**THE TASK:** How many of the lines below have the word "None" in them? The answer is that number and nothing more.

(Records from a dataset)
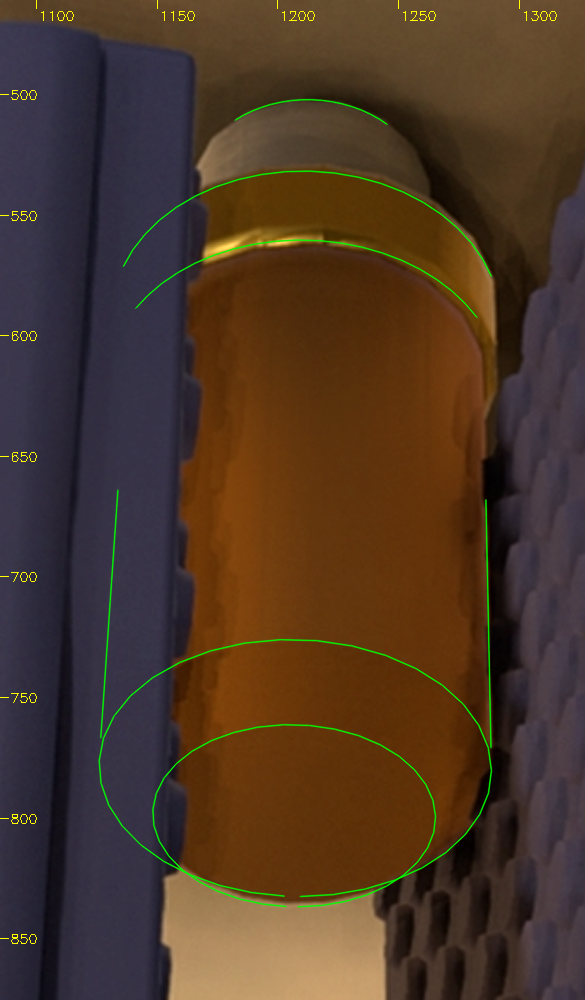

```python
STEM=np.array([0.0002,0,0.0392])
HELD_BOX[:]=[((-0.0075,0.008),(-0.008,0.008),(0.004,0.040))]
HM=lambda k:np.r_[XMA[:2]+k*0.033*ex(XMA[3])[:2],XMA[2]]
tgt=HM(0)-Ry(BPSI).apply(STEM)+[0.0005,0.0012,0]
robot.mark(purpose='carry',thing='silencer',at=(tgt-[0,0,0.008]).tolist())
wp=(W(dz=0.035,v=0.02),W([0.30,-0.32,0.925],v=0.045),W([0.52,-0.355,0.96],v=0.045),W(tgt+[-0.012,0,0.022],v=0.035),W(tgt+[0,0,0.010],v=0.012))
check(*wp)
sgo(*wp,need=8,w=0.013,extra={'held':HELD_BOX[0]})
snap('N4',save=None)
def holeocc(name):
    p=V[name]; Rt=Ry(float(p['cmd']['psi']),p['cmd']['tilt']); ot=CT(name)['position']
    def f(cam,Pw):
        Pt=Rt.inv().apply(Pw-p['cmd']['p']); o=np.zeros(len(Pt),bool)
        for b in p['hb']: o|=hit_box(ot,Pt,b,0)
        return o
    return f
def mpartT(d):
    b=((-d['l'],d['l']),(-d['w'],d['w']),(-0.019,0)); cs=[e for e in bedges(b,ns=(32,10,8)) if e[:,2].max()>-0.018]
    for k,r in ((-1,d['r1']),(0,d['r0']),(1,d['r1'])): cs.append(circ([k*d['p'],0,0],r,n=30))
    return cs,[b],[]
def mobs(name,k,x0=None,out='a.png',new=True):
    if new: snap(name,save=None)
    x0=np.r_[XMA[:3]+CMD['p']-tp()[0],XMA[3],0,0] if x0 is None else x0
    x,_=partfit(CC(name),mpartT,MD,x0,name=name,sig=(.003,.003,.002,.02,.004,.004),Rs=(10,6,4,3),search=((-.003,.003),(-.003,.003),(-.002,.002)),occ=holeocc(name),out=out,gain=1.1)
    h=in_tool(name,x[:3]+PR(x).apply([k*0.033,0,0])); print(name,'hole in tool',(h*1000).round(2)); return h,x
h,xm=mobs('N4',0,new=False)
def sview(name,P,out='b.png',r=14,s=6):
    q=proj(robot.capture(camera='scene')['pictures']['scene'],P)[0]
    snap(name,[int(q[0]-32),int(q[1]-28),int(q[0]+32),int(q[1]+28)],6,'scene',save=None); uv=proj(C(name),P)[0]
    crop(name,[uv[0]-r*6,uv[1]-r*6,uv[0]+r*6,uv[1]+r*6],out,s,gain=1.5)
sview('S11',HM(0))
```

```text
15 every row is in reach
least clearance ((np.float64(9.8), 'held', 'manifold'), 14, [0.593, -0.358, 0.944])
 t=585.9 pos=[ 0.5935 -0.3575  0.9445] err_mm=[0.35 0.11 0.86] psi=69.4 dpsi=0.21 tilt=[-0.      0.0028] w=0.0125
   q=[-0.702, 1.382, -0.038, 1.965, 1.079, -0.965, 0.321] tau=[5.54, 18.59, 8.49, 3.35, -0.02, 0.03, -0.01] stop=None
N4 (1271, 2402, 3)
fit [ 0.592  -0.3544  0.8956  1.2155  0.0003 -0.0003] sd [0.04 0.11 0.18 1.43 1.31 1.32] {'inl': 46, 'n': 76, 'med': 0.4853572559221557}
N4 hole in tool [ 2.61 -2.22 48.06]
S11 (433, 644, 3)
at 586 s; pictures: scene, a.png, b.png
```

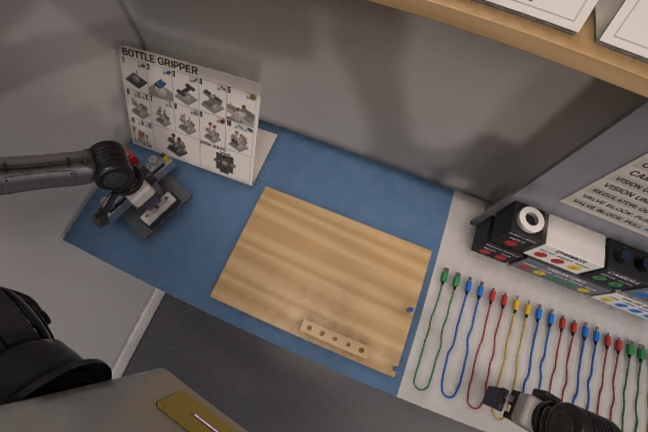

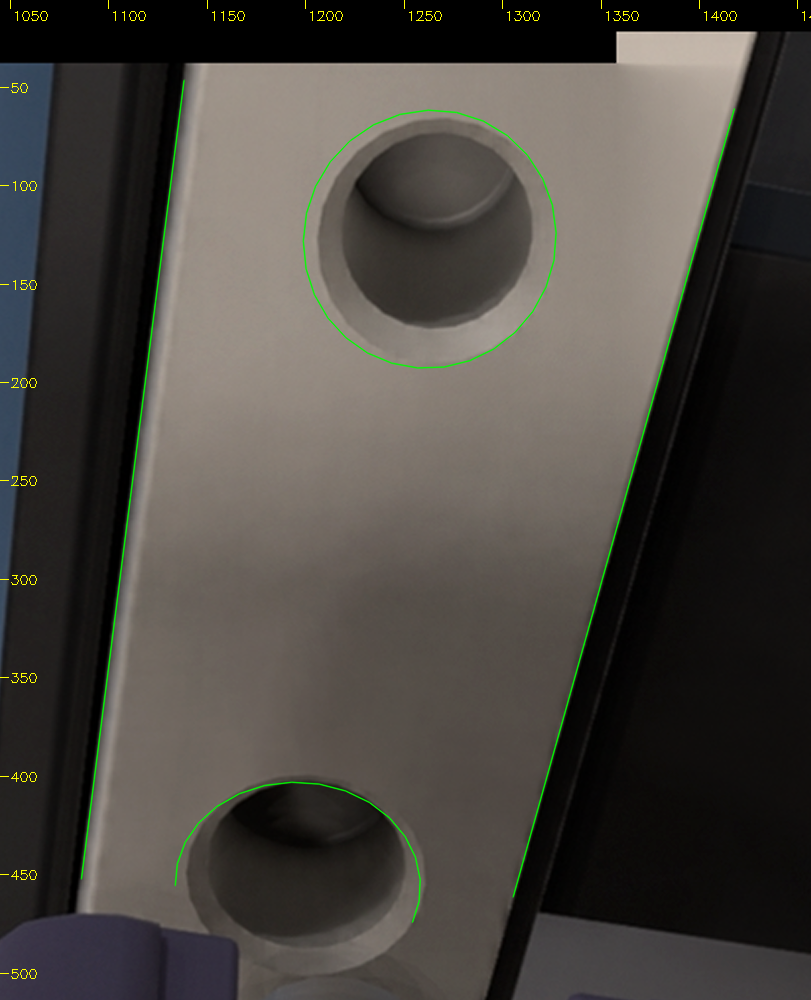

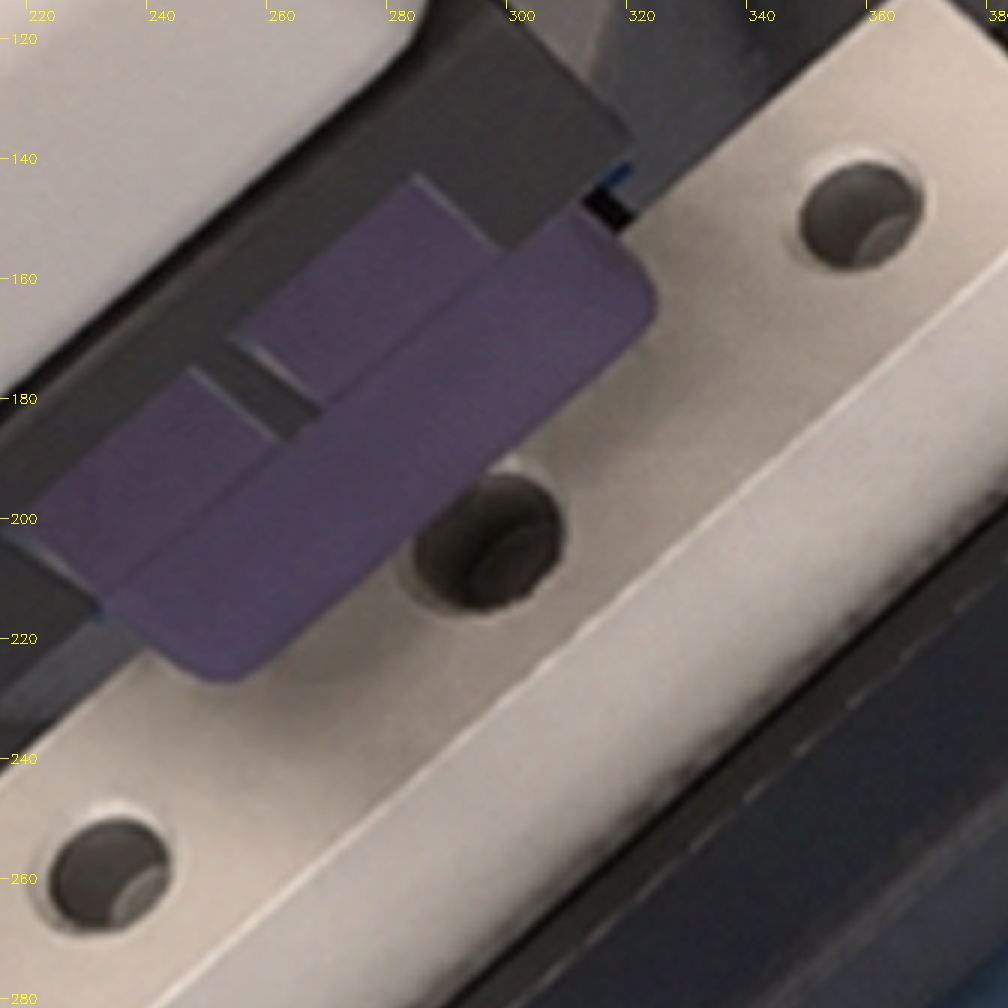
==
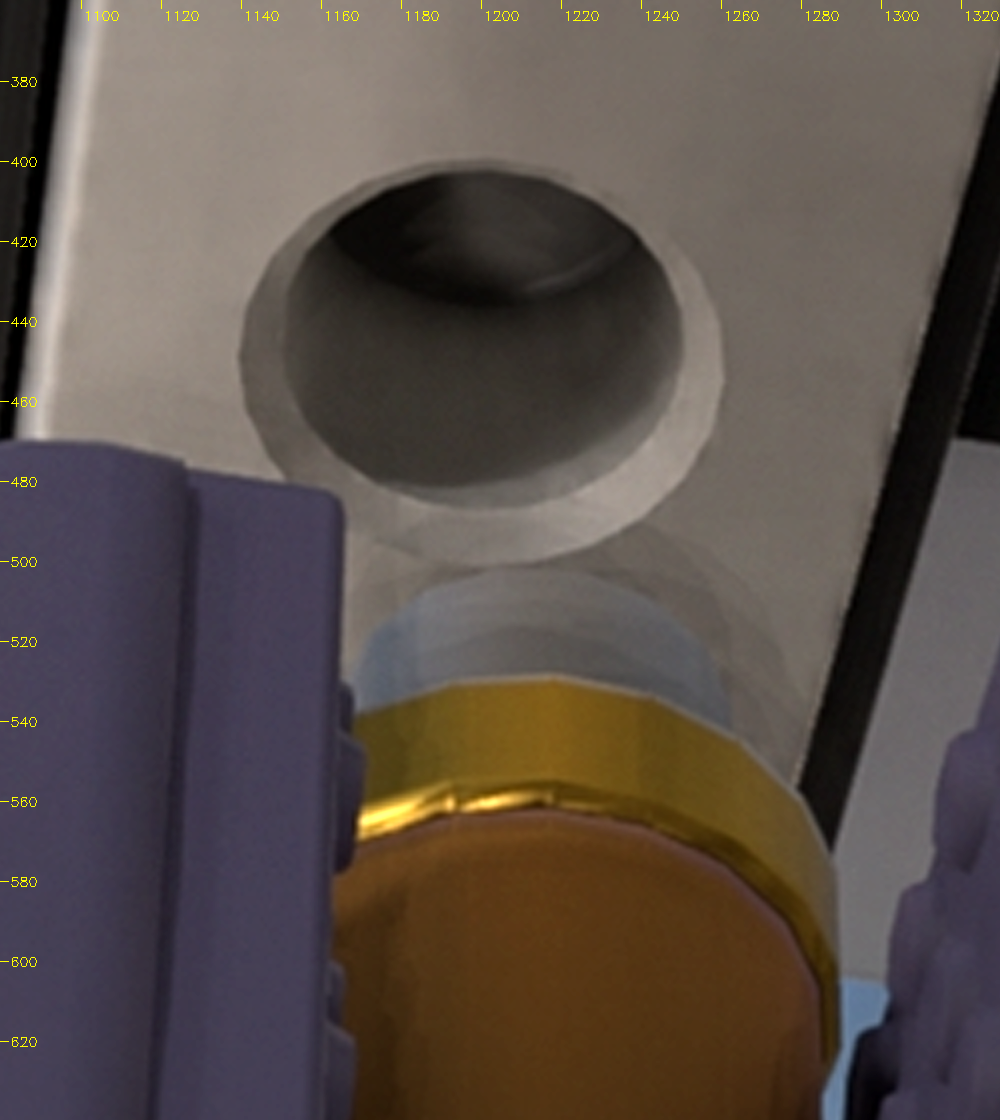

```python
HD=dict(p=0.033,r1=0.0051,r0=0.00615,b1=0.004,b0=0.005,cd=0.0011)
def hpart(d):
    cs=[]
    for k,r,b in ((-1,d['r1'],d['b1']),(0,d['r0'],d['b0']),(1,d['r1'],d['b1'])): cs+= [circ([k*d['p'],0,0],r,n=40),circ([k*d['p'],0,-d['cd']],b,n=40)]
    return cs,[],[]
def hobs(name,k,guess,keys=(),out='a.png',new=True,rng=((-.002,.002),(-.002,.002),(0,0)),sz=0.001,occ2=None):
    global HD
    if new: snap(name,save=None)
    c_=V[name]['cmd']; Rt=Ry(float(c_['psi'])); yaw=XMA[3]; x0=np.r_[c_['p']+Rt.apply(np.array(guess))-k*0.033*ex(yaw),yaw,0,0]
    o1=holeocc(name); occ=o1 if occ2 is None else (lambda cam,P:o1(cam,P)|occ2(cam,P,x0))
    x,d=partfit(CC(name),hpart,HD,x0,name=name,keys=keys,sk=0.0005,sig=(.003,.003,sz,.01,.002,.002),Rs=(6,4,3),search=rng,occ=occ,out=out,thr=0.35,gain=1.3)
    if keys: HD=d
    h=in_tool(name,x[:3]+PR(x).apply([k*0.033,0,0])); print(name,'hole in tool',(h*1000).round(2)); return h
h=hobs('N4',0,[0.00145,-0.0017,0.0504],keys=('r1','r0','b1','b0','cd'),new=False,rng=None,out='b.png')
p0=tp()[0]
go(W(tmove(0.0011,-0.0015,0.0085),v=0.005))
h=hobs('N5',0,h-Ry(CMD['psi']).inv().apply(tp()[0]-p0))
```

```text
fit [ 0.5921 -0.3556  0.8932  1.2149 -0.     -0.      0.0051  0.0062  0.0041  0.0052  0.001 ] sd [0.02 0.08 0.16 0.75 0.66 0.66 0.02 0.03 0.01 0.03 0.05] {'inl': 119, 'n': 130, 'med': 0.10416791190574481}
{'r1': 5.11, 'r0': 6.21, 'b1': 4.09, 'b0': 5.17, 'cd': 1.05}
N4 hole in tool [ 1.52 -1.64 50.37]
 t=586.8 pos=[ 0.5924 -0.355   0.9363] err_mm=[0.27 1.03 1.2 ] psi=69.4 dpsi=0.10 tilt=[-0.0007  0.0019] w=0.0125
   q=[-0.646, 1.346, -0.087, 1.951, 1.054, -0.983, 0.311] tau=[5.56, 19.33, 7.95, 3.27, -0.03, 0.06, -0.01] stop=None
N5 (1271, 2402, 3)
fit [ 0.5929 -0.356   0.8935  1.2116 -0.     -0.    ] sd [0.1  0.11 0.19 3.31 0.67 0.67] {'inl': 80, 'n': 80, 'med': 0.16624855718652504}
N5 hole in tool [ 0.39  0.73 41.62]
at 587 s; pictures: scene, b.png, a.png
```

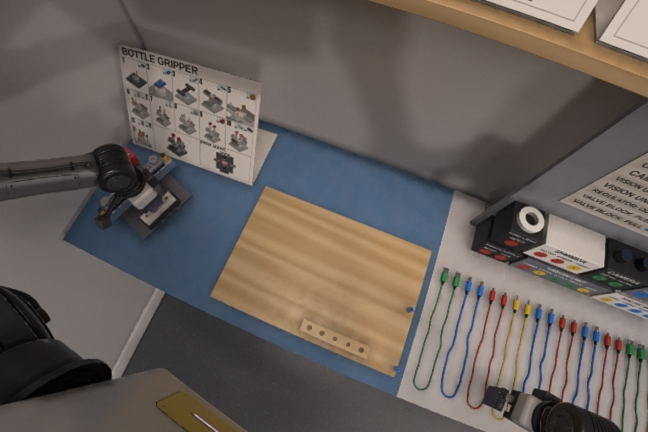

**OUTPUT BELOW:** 11